Вот же морока, господи!..
Надо сказать, что вся эта нервотрепка была не только неприятна сама по себе – она вдобавок мешала делу. Работа над романом “Хлеб и сталь” двигалась – но какими усилиями! Его воли хватало только на то, чтобы на два или три часа в день забыть
А вторая рукопись, та, что жила под крышкой радиолы, часть которой так никчемно кто-то обнародовал под видом рассказа, – вот она стояла как вкопанная. И было отчетливо понятно, что покуда автор не придет в состояние совершенного покоя и сосредоточенности, она с места не сдвинется.
Он давно уже сложил в уме книгу большими кусками, каждый из которых требовал теперь бесконечных уточнений, множества деталей, увязки между собой тысяч разных обстоятельств… Вот, например, голод. Каков он? Бронников каждодневно казнил себя за то, что, выслушав рассказ Ольги Сергеевны, не сделал следующего шага, который наверняка предпринял бы на его месте хоть сколько-нибудь опытный человек: ему следовало записать то, что запомнилось, затем отпечатать, прочесть свежим взглядом, испещрить машинопись вопросительными знаками и приехать к ней снова, чтобы получить ответы на возникшие вопросы. Но тогда он этого не сделал, отложил на потом, потому что в ту пору это не было насущным делом, а теперь уж спросить не у кого… Приходилось опираться на сведения, почерпнутые из иных источников, да на собственное воображение. Тетка, увидев оборвашек, только всплеснула руками и расплакалась, причитая, и из причитаний этих становилось ясно, что она не готова взять на себя обязательства по прокорму еще двух ртов – ведь своих троих невесть чем насытить!.. Говорили, на хлебородной Украине голодомор таков, что вымирают целые деревни. Дядя Лавр угрюмо оглядел пополнение, робко стоявшее у порога, невнятно шикнул на жену, потом махнул рукой и пошел топить баню.
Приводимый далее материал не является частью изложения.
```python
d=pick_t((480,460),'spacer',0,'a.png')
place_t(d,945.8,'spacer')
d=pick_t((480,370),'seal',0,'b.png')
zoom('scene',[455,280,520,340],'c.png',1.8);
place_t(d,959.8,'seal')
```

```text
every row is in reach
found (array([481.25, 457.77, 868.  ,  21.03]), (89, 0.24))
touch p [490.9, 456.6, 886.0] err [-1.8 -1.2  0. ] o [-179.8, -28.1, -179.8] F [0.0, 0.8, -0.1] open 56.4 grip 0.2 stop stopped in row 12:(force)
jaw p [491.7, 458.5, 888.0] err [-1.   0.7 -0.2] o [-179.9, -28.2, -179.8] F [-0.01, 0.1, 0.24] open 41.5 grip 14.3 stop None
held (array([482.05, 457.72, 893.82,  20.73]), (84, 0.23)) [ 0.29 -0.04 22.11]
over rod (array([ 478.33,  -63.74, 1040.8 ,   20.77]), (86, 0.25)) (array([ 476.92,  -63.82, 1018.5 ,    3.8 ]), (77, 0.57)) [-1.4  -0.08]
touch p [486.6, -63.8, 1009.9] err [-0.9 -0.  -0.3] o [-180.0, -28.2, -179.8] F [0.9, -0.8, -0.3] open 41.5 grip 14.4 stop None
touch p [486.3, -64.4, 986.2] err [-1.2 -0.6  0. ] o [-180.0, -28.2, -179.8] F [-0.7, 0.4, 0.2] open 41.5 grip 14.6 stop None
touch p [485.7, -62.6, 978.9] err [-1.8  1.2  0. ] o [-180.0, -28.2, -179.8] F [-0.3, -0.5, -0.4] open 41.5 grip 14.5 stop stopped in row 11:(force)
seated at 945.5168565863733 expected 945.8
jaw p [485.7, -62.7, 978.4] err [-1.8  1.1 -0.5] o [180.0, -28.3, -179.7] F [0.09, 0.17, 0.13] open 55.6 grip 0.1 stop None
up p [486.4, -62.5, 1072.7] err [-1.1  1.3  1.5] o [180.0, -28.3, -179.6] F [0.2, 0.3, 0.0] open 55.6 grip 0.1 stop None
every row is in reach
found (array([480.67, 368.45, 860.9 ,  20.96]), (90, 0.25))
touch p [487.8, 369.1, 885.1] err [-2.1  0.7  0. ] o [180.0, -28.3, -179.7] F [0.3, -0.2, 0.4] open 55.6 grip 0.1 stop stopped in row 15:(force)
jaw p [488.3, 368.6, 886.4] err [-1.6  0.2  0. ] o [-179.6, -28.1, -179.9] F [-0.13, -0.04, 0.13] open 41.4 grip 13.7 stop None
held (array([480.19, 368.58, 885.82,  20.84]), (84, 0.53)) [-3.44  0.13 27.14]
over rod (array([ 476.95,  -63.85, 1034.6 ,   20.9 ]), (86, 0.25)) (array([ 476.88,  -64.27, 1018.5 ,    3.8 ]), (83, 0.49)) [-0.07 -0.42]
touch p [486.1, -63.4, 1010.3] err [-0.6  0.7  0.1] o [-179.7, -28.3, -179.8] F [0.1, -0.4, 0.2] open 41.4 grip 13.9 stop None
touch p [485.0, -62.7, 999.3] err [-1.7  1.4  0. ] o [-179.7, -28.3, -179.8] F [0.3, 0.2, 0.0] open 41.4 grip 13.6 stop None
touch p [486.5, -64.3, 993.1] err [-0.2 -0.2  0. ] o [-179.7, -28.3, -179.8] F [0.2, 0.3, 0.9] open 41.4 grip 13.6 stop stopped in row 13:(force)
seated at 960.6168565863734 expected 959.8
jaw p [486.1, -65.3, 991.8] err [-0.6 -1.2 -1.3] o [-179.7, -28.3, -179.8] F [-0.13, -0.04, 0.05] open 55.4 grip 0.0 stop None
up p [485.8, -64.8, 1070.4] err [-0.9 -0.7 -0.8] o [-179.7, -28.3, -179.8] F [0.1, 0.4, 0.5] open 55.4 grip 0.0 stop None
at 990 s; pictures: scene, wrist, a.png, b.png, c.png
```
Чисто вымытых, одетых в какие-то подвернувшиеся на скорую руку ветошки, их посадили за стол и стали потчевать чем Бог послал – худыми лепешками из прошлогодней картошки с кожурой. Дарья принялась рассказывать, как жили и как добирались, тетя снова плакала, дядя курил цигарку и часто отворачивался, кашляя, а потом уж стемнело, и полегли спать.
Скоро их разлучили. Дарью поначалу взял к себе другой дядька, отцов двоюродный брат. Потом начальнику станции понадобилась прислуга, и Дарья пошла туда. Начальникова жена часто уезжала в Ленинград к родственникам, и тогда хозяйство оставалось на Даше. Она быстро всему научилась – и дом убирала, и огород без пригляду не оставляла, и за коровой ходила, делала творог и била масло, и Ольга иногда бегала к ней за несколько километров полакомиться ложкой сметаны или творога.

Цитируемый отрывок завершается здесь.